On termine généralement un roman de Nabokov sans avoir retenu de "message" étant donné, comme je le disais plus haut, que tout est concentré sur l'esthétique. C'est exactement cela qui arrive avec "Pnine". Le personnage Timofeï Pnine est décrit de cette manière : "Idéalement chauve, bronzé par le soleil et rasé de près, il commençait de façon plutôt impressionnante par ce vaste dôme brun, ces grosses lunettes à monture d'écaille (masquant l'infantilisme de son absence de sourcils), cette lèvre supérieure simiesque, ce cou massif et ce torse d'athlète à l'étroit sans la veste de tweed, mais pour se terminer de façon un peu décevante par une paire de jambes maigres (à présent recouvertes de flanelle grise et croisées) chaussées par des pieds d'un aspect fragile et quasi féminin." Pnine "enseignait le russe à l'Université Waindell, institution assez provinciale", et que "en tant que professeur, Pnine était bien incapable de faire concurrence à ces merveilleuses dames russes éparpillées à travers l'Amérique universitaire". Pnine, à l'origine, est diplômé de sociologie et d'économie politique. Pnine est un chevalier solitaire dans un environnement aliénant : "C'était le monde qui était distrait et c'était la tâche de Pnine d'y remédier." Nabokov utilise plusieurs métaphores sublimes pour décrire Pnine: "On l'aimait non pas en raison d'un don particulier mais à cause de ses inoubliables digressions, où il enlevait ses lunettes afin de sourire au passé pendant qu'il polissait les vers du présent." En voici une autre: "Non seulement ses affreuses dents, mais encore une partie étonnamment considérable de la gencive supérieure, faisait un bond comme dans une détente de diable qui sort d'une boîte [...]". Comme le titre de l'ouvrage le laisse présager, l'histoire se concentre sur le personnage de Pnine qui vient d'une famille reconnue en Russie : "Pnine sortait d'une famille honorable et assez prospère de Saint-Pétersbourg. Le docteur Pavel Pnine, son père, oculiste bien connu, avait eu jadis l'honneur de soigner une conjonctivite de Léon Tolstoï." Les personnages secondaires, qui gravitent pour la plupart autour de l'université, sont benêts, ne savent pas de quoi ils parlent : "Il m'a paru tout à fait bien. D'une certaine façon, cependant, je dois dire qu'il m'a rappelé la figure vraisemblablement inventée de toutes pièces de ce président des Études françaises qui croyait que Chateaubriand était un cuisinier célèbre."

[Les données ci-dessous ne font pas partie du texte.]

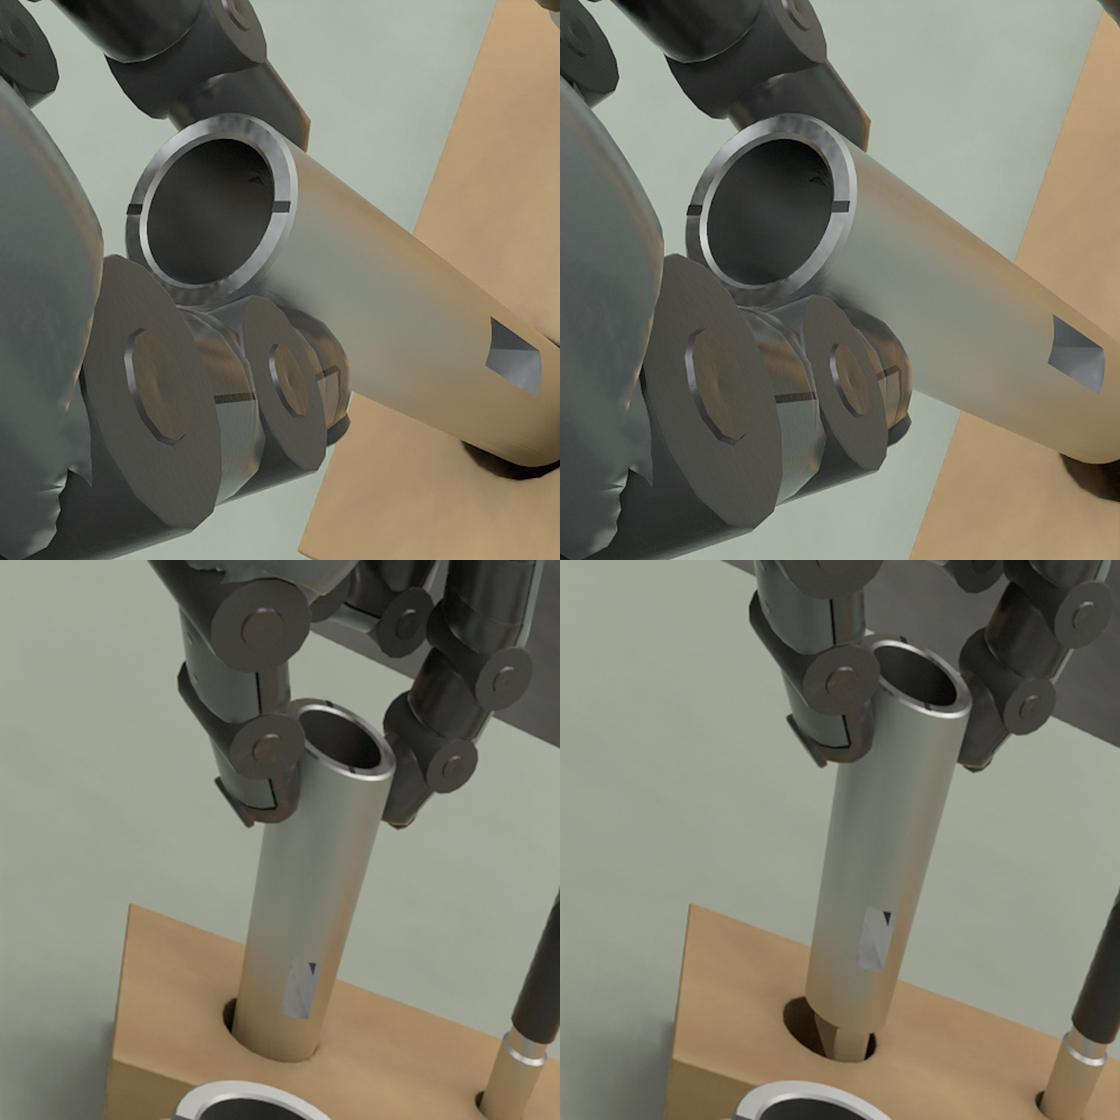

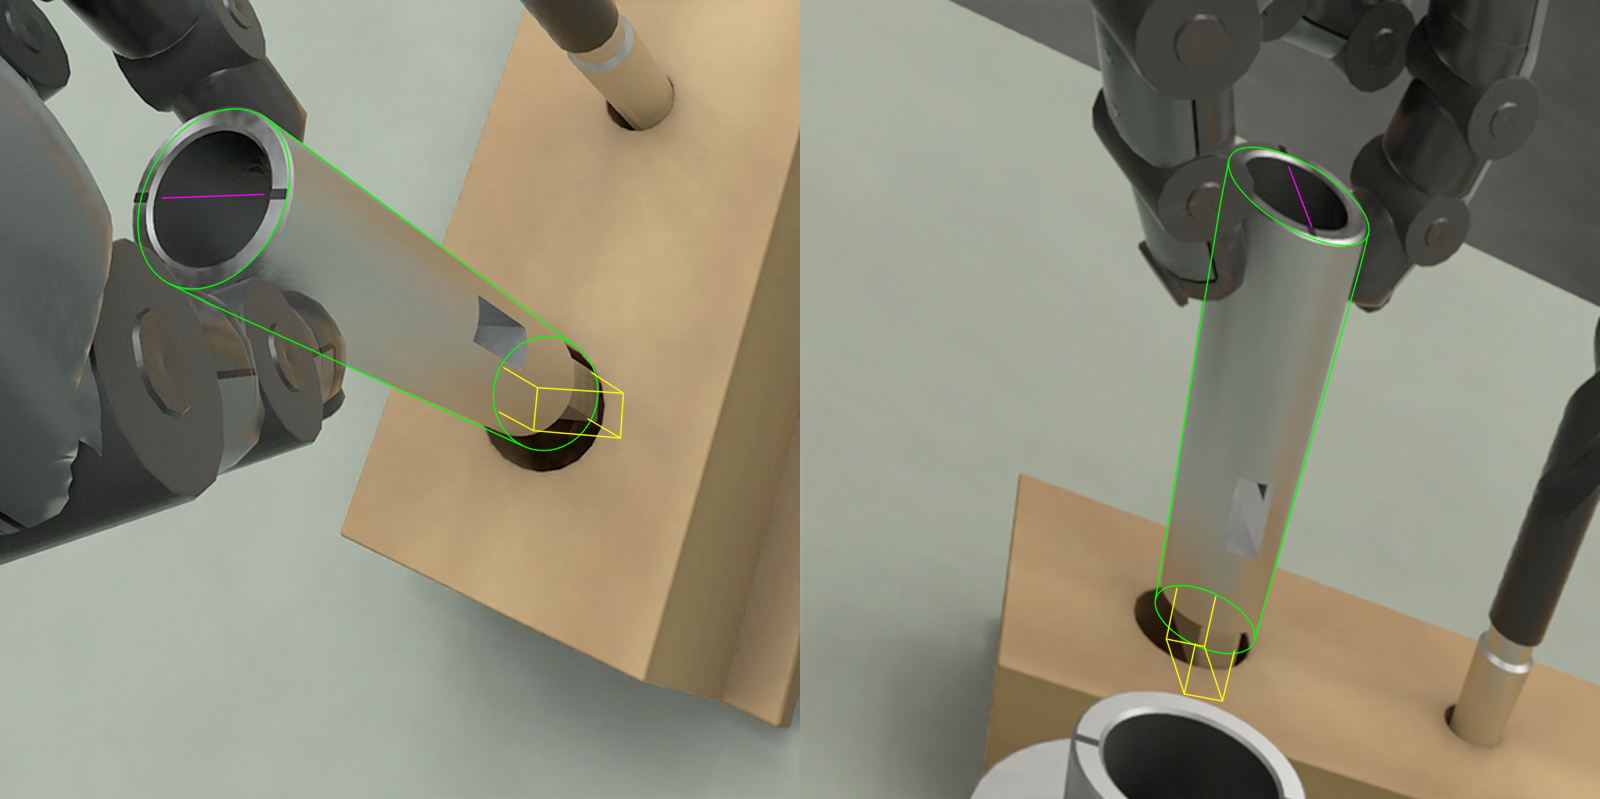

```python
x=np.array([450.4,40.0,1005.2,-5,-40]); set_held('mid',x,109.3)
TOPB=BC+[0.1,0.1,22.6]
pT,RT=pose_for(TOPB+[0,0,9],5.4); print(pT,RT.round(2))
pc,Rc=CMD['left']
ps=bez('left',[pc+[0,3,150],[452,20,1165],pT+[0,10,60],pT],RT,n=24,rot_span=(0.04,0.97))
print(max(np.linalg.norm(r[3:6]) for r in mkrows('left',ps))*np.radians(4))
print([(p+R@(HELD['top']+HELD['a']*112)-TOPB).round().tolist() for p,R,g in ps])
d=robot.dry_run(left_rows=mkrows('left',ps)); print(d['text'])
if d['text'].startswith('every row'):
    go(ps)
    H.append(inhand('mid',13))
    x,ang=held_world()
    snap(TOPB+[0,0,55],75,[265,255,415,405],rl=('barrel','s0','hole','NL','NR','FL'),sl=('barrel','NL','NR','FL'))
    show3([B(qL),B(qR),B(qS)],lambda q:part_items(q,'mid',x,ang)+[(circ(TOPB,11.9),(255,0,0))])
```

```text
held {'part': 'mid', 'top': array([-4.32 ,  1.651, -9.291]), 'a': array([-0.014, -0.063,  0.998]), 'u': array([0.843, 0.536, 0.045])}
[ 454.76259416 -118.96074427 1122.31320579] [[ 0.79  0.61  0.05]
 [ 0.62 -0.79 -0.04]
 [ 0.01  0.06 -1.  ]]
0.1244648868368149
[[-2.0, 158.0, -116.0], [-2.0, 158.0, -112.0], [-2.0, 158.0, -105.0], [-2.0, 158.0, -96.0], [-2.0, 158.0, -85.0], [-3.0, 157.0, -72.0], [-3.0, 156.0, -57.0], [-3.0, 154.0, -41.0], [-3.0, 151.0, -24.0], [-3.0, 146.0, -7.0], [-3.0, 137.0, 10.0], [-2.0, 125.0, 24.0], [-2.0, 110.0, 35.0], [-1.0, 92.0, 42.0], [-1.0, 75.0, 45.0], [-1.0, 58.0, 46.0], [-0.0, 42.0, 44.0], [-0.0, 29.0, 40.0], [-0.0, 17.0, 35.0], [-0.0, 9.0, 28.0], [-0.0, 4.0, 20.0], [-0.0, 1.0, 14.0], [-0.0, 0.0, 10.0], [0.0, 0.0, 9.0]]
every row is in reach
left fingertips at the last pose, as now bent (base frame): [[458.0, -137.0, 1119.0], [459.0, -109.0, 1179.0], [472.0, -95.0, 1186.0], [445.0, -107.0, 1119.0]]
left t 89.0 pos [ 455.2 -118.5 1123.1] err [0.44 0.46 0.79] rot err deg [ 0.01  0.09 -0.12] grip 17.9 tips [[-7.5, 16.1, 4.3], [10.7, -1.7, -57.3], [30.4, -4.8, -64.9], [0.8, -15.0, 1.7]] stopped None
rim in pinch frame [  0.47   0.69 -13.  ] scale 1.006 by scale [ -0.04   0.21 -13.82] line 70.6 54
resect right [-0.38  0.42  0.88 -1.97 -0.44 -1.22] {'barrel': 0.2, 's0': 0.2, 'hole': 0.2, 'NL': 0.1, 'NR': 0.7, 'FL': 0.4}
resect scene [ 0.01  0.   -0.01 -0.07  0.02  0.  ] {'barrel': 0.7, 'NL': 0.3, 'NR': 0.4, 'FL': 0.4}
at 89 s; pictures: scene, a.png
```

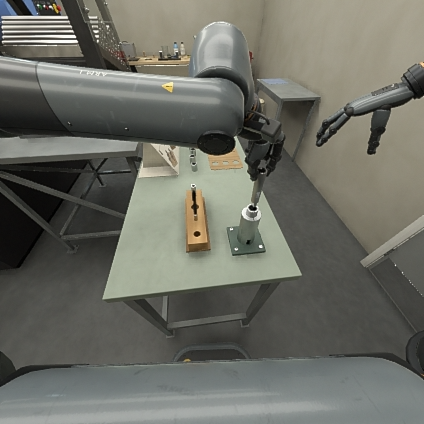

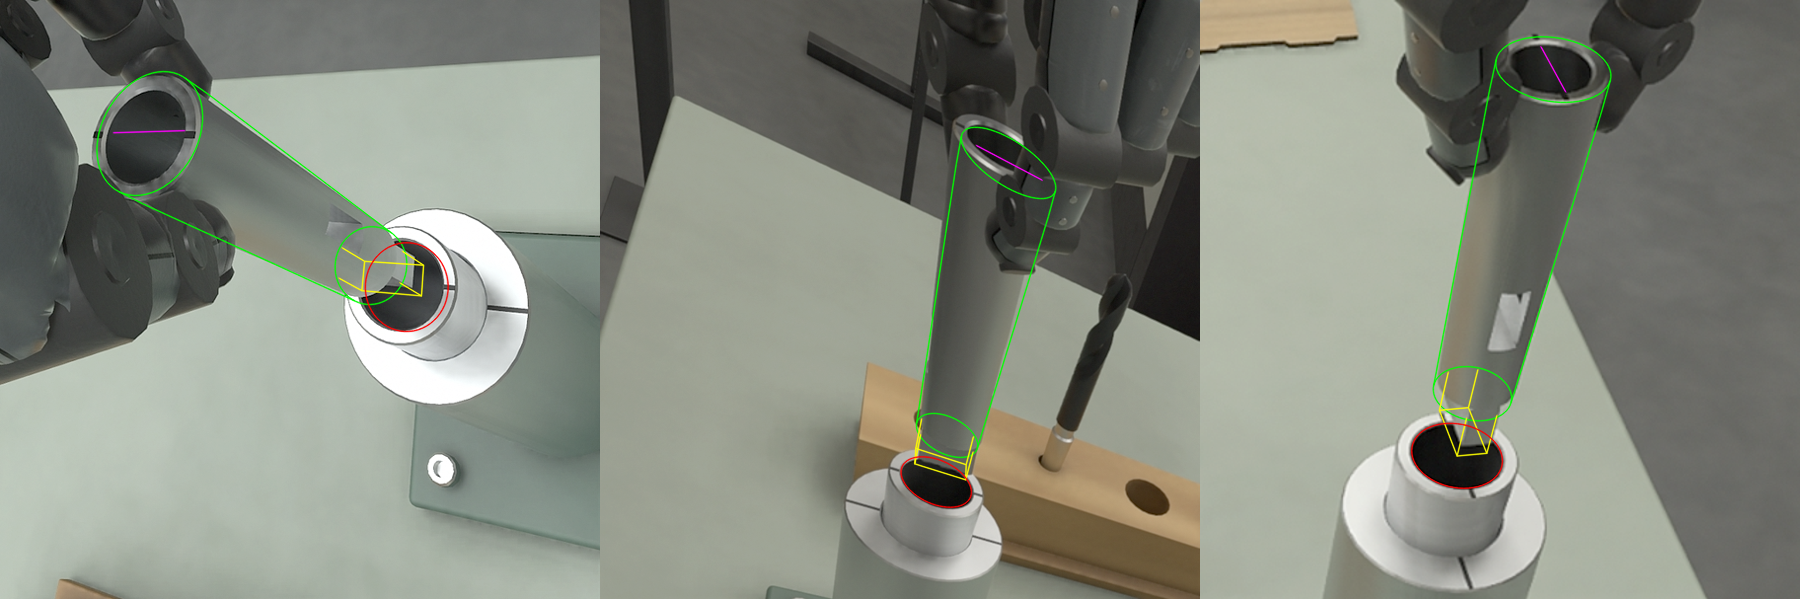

Pnine est maintenant en Amérique et Nabokov - bien qu'il aimait les États-Unis - critique assez durement son milieu universitaire. La satire de l'université prend plusieurs formes, notamment lorsqu'on croise au fil de notre lecture le directeur du département de français qui parle très mal cette langue (contrairement à Nabokov qui est parfaitement trilingue (russe, français et anglais)). Pnine est l'immigrant dont se sert Nabokov pour expliquer les travers de la diaspora, du pays d'accueil, etc.

La traduction en français enlève une grande partie du charme de "Pnine" parce que Nabokov joue avec l'anglais et le russe, entre autres avec Pnine qui prononce mal l'anglais. Selon moi, "Pnine" est davantage un roman qui vient appuyer "Feu pâle", même s'il fut écrit avant. Originaire de la deuxième période d'écriture de l'auteur, soit de sa période anglaise, "Pnine" saura combler seulement les très grands amateurs de Nabokov et ainsi, je ne vous conseillerais pas ce roman pour commencer la lecture de son œuvre. "Ada ou l'Ardeur" de même que "Feu pâle" lui sont de loin supérieurs.